Wednesday, March 2, 2022

Huntsville, Texas

 

When I found a quarter along the road, the first of these travels, in the first half hour of the day’s ride, I took it as a sign that it was going to be a good day.  That, of course, goes without saying, as any day spent on the bike is a good day, but since there was an Aldi’s less than a mile away, my first in over a week, I hoped it portended that I was in for a big score.  


But no, there’d been an early morning garbage pickup and the dumpster was empty. I suffered a second disappointment when the McDonald’s across the street was a rare one that only offered drive-through.  I had a blog report to finish off and file, so had to resort to the WiFi at the nearby Walmart where I had some shopping to do—a half gallon of chocolate milk, a handful of ramen, a loaf of bread and a couple of bananas.  

And, I’m sorry to confess, my purchases included a bike tube.  It is almost an indictable offense for a cyclist to make a cycling purchase at Walmart, but since bike shops are virtually extinct except in large cities, I had no choice. I had suffered the second flat of the trip the day before. Both had been patches that had gone bad.  Both tires had six or seven or more patches, some I recognized as from Brasil over two years ago, so I opted to retire the tubes rather than to patch a patch. I still had a spare, but didn’t care for that to be my only one, as it’s very possible to start the day with two flats after pushing my bike through thorny terrain from my campsite.

There was a spot by the vending machines in an aisle to the side of the entrance where I could sit by an electrical outlet, so my turn of bad luck had been reversed along with the store having 700C presta valve tubes in stock.  My only complaint was having to walk the length of the gigantic store to a back restroom to fill my water bottles, as the one up front was being cleaned.


The highlight of the day, in addition to the end-of-the day Carnegie in Franklin, was finding a Wyoming license plate.  It is much more colorful than the bland black-and- white of Texas and is spanned by a background of the Tetons.  It’s the first of Wyoming I’ve found and easily the prize of this trip’s roadside scavenging.  It could have been a wallet I found a few days before, but all the money was gone, containing just a driver’s license and credit cards, which I dropped off at the next police station.



There was no direct route to Franklin from Belton, so I pieced together a series of county and secondary roads, one of which turned into a dirt road for ten miles or so, as I’ve suffered several times in these travels.  This was the least painful of such excursions.  It had a minimum of gravel and washboard, so it was a rather pleasant interlude with no traffic. I was relieved when it turned to pavement well before a bridge over the Brazos River.  If it had remained dirt, I feared the possibility that the bridge might be out and I’d have to make a huge detour to another bridge.
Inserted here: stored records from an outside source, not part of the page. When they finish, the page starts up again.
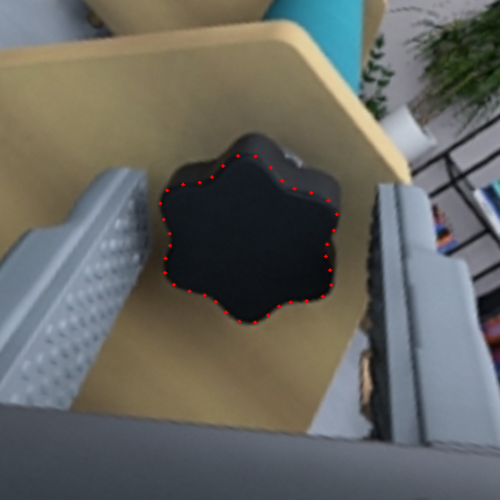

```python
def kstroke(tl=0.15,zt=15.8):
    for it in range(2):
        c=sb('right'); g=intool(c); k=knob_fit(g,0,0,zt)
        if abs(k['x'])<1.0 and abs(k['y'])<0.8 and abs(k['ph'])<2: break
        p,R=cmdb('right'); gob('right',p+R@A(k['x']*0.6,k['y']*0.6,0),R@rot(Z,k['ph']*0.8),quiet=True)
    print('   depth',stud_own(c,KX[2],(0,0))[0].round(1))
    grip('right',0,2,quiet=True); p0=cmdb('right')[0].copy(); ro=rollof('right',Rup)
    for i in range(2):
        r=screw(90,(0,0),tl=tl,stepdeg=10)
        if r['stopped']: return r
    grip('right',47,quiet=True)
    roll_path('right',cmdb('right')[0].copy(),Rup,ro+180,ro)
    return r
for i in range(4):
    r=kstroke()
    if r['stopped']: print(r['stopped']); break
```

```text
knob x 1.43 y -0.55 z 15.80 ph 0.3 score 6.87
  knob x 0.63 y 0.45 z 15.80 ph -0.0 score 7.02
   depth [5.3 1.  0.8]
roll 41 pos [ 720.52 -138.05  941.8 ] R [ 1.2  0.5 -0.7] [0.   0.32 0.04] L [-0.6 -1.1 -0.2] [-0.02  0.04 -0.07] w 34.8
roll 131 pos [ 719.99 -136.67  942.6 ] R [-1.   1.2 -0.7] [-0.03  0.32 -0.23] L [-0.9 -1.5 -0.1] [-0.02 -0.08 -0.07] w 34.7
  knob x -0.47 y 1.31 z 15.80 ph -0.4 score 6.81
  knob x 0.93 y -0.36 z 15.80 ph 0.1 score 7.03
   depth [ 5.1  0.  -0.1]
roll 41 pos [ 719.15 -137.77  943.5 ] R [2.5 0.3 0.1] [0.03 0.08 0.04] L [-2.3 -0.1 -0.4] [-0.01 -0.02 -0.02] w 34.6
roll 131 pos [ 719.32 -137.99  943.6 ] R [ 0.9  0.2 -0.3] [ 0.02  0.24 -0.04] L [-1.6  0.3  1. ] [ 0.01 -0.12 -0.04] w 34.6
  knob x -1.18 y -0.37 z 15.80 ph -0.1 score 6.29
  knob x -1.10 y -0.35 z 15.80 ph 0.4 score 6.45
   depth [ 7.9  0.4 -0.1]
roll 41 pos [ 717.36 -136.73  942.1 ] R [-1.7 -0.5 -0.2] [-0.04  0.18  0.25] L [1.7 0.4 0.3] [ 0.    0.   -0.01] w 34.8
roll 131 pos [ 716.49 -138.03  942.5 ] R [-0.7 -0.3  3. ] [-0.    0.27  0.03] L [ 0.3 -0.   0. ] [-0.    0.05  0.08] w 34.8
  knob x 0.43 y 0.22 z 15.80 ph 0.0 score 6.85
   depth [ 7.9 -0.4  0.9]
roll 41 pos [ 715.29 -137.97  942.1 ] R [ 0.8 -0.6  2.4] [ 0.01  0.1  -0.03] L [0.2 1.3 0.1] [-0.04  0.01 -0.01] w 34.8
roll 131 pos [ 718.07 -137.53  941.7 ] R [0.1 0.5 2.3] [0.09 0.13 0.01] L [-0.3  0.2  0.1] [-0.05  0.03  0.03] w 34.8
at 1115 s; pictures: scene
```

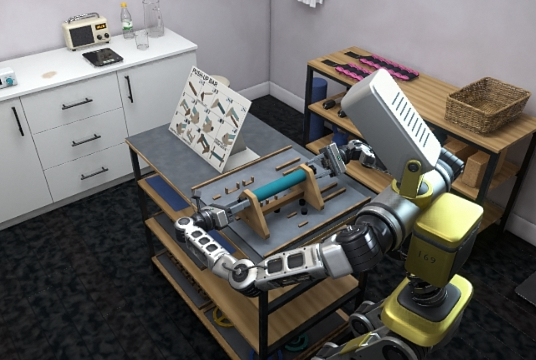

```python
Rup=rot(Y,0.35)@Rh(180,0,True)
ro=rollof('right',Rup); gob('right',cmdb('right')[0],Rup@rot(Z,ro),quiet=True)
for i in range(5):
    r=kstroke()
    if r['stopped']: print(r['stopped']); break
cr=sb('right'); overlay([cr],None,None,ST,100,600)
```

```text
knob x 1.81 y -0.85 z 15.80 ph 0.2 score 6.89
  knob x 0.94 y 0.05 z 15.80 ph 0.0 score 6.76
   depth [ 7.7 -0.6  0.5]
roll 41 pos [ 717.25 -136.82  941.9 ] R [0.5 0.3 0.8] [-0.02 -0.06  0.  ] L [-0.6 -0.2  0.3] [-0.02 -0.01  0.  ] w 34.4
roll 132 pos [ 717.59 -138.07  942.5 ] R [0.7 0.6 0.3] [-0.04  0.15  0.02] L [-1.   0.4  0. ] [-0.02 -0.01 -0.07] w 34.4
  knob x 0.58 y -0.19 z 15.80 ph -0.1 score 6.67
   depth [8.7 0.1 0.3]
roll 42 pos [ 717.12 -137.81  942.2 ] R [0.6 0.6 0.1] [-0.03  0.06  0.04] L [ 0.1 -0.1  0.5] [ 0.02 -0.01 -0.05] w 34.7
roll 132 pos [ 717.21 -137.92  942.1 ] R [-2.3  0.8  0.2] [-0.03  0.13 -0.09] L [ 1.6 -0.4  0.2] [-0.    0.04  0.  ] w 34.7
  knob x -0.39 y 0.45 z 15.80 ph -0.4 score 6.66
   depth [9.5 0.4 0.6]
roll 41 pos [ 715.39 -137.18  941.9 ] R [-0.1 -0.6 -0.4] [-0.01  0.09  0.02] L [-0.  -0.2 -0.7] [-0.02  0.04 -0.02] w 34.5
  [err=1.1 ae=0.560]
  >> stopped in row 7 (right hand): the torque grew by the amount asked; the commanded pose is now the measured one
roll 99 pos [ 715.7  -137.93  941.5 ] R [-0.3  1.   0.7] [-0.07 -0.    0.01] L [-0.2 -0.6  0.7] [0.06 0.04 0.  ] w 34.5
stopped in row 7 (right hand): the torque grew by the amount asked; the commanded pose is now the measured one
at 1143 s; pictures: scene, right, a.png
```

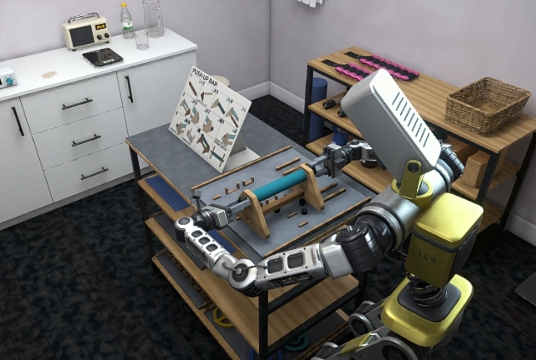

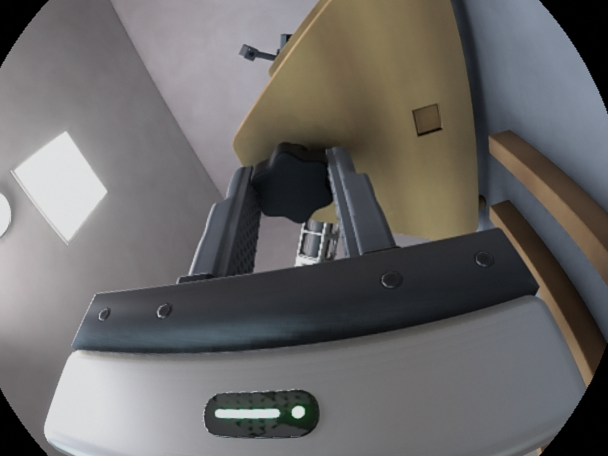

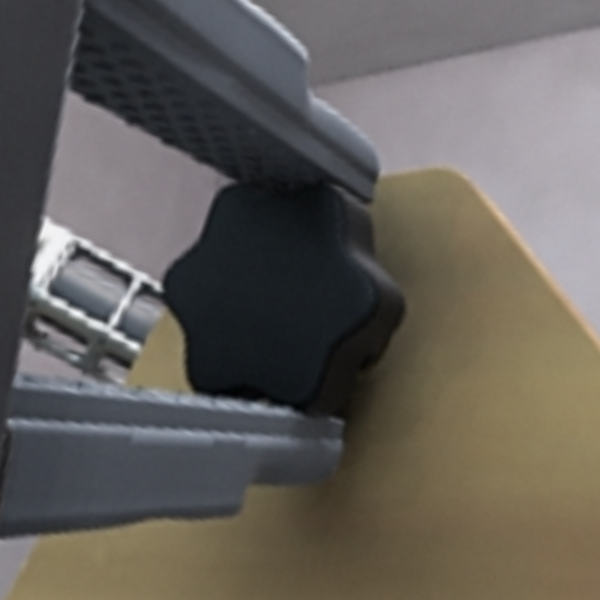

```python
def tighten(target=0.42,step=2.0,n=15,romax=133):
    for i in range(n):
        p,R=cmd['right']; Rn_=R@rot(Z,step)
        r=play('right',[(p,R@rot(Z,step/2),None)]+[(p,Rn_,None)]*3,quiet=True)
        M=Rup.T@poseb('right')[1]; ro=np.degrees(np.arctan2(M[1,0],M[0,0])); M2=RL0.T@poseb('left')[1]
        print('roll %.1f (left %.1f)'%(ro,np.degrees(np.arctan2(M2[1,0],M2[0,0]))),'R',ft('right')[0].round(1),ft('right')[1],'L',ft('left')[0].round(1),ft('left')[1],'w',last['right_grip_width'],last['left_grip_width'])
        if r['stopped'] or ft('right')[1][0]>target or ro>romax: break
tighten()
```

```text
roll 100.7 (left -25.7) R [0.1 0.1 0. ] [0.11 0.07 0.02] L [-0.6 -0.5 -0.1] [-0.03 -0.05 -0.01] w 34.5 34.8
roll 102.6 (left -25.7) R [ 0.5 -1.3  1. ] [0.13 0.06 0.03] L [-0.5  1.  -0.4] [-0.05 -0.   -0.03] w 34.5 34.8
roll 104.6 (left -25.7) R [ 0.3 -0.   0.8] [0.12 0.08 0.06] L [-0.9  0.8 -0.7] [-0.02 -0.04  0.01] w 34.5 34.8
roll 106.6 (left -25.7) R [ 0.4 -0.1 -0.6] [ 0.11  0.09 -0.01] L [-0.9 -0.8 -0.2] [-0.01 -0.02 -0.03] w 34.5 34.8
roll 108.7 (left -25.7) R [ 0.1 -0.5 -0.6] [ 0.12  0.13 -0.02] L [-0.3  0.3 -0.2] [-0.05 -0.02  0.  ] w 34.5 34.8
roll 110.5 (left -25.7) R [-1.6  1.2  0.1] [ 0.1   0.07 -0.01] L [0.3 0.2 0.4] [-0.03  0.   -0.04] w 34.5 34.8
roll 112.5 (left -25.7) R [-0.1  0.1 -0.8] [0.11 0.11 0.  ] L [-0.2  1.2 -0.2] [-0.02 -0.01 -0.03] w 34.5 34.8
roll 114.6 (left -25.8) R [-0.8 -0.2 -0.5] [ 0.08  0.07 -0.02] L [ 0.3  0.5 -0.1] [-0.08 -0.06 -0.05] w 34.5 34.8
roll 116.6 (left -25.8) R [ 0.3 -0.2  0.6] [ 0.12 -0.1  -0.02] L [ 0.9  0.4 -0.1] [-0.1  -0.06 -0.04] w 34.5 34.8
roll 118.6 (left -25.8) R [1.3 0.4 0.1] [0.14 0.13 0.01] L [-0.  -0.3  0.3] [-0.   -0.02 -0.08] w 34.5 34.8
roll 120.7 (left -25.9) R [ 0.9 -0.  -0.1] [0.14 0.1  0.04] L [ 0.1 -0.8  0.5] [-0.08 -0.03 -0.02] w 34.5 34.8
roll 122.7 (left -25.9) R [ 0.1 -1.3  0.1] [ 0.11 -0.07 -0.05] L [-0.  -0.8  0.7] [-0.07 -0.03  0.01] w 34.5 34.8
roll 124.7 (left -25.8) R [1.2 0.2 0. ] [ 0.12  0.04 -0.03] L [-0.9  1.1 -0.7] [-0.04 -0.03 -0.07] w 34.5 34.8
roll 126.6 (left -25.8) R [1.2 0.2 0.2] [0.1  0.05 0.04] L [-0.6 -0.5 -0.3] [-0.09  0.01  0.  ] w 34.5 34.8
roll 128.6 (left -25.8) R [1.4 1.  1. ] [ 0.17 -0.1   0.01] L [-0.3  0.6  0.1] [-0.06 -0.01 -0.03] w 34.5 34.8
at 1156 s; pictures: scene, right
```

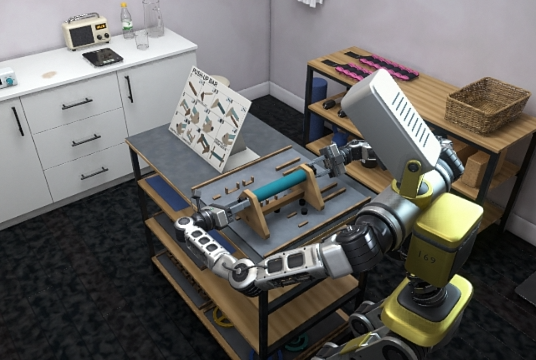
It was less than an hour before dark when I reached Franklin.  The library was closed and it’s WiFi needed a password, so I had to resort to the Dairy Queen next door for water and the internet. Dairy Queen’s are quite ubiquitous in Texas.  Many offer seating, as much or more than the more prominent fast food restaurants, as this one did.  It provided a fine view of the modest-sized Carnegie built in 1914 when frills were discouraged.  It was still a notable brick building with high arched windows and a pressed metal roof that resembled tiles.  It was on a slight rise on a narrow strip of land along a main highway coming into town giving it all the more stature and all the dignity as those with columns and other decorative features.



The Carnegie in Bryan, thirty-one miles south, built in 1903, was another of those early stunners.   It is the oldest still standing Carnegie in the state and is a rare one with a street-level entrance rather than the traditional promenade up a set of steps. A plaque out front credits the efforts of the Mutual Improvement Club, renamed the Women’s Club in 1909,  for having the inspiration of acquiring the library, one of just thirty-one cities in the state with Houston and Dallas having two each.  It would have suffered the fate of twenty other Carnegies in the state if the power-brokers and money-interests had had their way.  


When the new library was built a block away in the ‘70s the building had a succession of tenants, none of whom put anything into its maintenance.  As the building deteriorated, it had a period of several years when it was vacant.  Those who wished to tear it down were happy to see that becoming imminent, salivating at the opportunity to build something new and nondescript on its choice downtown lot across from the local movie theater.   


But a handful of devotees of the library, who had a not-so-common for Texas preservationist rather than development mindset, managed to get it turned into the research and genealogical branch of the library.  It’s interior is as soul-elevating as its exterior and includes two portraits of Carnegie, one the standard and a second painted by a local.  When Janina and I passed through Bryan in 2014 it was a Sunday, so we didn’t have the opportunity of gaining entry. I was happy it was on my way to the next  Carnegie in Alexandria, Louisiana, nearly three hundred miles away, allowing me to get to know it a little better.


It was Election Day in Texas.  The polling places were all obvious from a couple of blocks away by the forest of signs out front, some with human easels.